The wish, that of the living whole No life may fail beyond the grave, Derives it not from what we have The likest God within the soul? Are God and Nature then at strife, That Nature lends such evil dreams? So careful of the type she seems, So careless of the single life; That I, considering everywhere Her secret meaning in her deeds, And finding that of fifty seeds She often brings but one to bear, I falter where I firmly trod, And falling with my weight of cares Upon the great world's altar-stairs That slope thro' darkness up to God, I stretch lame hands of faith, and grope, And gather dust and chaff, and call To what I feel is Lord of all, And faintly trust the larger hope. —Alfred, Lord Tennyson, In Memoriam 55
‘Ain’t he a Jew? You don’t have to fight a Jew, Doctor. You must not put your life at risk for a Jew. Let a file of Marines tan his unbelieving hide and ram a piece of bacon down his throat, and leave it at that.’

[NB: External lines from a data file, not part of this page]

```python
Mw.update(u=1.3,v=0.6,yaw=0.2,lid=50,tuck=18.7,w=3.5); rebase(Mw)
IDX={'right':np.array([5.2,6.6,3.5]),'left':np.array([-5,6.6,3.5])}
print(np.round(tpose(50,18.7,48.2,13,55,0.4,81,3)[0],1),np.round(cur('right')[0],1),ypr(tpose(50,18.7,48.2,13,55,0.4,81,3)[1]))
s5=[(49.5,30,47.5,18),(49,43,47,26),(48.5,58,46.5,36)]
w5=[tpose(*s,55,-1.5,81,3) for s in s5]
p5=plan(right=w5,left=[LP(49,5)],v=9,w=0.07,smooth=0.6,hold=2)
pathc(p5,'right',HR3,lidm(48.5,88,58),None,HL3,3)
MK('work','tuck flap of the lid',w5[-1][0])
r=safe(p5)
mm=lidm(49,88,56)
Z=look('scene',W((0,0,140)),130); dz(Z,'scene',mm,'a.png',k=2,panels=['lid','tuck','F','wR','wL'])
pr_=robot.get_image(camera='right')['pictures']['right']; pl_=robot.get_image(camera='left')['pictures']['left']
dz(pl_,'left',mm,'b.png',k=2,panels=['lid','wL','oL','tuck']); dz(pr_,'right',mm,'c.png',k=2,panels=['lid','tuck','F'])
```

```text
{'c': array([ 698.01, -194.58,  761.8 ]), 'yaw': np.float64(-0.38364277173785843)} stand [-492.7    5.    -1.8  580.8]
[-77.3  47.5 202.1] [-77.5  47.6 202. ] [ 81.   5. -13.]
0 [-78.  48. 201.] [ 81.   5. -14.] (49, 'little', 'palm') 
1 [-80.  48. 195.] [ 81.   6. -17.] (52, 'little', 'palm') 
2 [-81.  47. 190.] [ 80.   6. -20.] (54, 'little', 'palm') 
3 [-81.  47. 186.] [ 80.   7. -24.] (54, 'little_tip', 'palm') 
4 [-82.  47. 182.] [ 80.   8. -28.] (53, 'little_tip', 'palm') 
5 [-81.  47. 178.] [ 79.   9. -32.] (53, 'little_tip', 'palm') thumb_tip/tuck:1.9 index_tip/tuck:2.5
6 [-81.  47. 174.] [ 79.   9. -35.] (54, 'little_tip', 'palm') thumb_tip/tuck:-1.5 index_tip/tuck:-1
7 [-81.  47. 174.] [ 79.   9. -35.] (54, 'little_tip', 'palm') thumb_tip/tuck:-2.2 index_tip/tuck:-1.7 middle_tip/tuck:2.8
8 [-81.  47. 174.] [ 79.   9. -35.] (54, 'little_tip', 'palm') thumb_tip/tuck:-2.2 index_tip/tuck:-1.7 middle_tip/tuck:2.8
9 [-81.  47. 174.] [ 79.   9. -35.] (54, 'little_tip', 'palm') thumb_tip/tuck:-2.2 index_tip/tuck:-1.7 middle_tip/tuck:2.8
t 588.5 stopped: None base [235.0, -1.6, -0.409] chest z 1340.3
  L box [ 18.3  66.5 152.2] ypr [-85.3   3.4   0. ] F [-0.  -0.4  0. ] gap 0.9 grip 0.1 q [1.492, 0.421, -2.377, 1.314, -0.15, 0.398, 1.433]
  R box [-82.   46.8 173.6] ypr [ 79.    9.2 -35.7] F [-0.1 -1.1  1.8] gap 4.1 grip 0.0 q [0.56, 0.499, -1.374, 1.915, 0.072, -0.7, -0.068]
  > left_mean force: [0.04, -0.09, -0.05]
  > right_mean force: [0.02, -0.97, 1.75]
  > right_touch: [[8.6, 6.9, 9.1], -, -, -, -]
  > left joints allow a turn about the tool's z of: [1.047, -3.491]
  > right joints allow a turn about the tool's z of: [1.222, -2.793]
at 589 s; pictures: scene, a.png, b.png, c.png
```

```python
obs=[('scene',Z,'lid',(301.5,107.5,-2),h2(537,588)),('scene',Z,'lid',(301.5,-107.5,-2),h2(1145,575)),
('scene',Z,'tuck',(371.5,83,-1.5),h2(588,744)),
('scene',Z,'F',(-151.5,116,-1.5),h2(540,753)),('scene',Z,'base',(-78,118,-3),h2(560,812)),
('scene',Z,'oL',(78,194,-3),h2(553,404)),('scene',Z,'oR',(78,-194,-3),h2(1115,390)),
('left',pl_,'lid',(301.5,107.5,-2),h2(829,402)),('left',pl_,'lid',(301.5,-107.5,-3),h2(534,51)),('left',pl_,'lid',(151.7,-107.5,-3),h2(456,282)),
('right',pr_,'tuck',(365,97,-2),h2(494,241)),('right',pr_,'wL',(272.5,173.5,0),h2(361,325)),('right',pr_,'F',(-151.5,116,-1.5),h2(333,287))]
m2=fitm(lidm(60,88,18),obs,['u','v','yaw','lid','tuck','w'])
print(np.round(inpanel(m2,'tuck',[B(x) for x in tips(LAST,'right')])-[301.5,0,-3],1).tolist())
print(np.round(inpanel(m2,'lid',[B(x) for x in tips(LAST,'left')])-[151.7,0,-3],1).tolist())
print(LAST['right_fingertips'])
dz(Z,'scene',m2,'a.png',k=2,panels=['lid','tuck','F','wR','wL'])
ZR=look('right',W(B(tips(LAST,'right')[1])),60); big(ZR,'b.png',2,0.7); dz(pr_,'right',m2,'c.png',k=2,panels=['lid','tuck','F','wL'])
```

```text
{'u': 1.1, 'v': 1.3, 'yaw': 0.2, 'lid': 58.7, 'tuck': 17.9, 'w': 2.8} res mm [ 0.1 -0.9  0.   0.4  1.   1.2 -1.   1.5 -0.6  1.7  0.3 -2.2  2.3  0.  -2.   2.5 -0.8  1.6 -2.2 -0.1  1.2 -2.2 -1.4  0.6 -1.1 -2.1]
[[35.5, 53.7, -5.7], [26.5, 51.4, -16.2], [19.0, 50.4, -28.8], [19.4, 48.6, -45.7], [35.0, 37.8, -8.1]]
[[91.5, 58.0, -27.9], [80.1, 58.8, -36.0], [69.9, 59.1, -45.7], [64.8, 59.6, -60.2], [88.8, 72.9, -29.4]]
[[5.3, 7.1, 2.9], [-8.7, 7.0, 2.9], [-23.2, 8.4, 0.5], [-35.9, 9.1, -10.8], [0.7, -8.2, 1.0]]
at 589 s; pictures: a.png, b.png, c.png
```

‘We see things differently,’ said Stephen. ‘I have a particular devotion to Our Lady, who was a Jewess, and I cannot feel my race superior to her; besides, I feel for the man; I will fight him with the best will in the world.’
Against Etheredge’s hateful antisemitic pledge of pogrom, we have Stephen’s “I feel for the man”—that is Stephen Maturin at his liberal and empathic best.
Interestingly, it is the duel with Canning that results in Stephen’s being wounded with a pistol-ball, producing the celebrated scene in which the doctor operates upon himself, reproduced in a different context in Master and Commander: The Far Side of the World. In the film, Stephen is wounded accidentally by a marine who is trying to shoot a bird that Stephen is following around the deck in wide-eyed wonder. The wound, in other words, is entirely innocent, a result of Stephen’s fundamental unworldliness. In HMS Surprise, by contrast, he is wounded in the duel with Canning, after having unintentionally killed his opponent. On the operating table he refuses help from his assistant: “‘No, sir. I do this with my own hand.’ He looked at it critically, and said, more or less to himself, ‘If it could undertake the one task, it must undertake the other: that is but justice.’” In this far richer context for the scene, Stephen’s wound is fundamentally self-inflicted, a physical manifestation of the injury to his amour-propre done not by Canning but by the world at large. In the movie, it’s not clear to me why he insists on doing the job himself. Mere professional pride? The fumbling manner of his assistant, Higgins? It seems gratuitous.
That said, the operating scene from the movie is pretty baller:
Your ability to footnote Tennyson and the phrase "pretty baller" in the same cogent study never ceases to amaze! We are so lucky that you are revisiting these books, these characters. Brilliant analysis and such a joy to read.
I have just begun this series after my wife devoured it. Just started HMS Surprise. The first two were magnificent!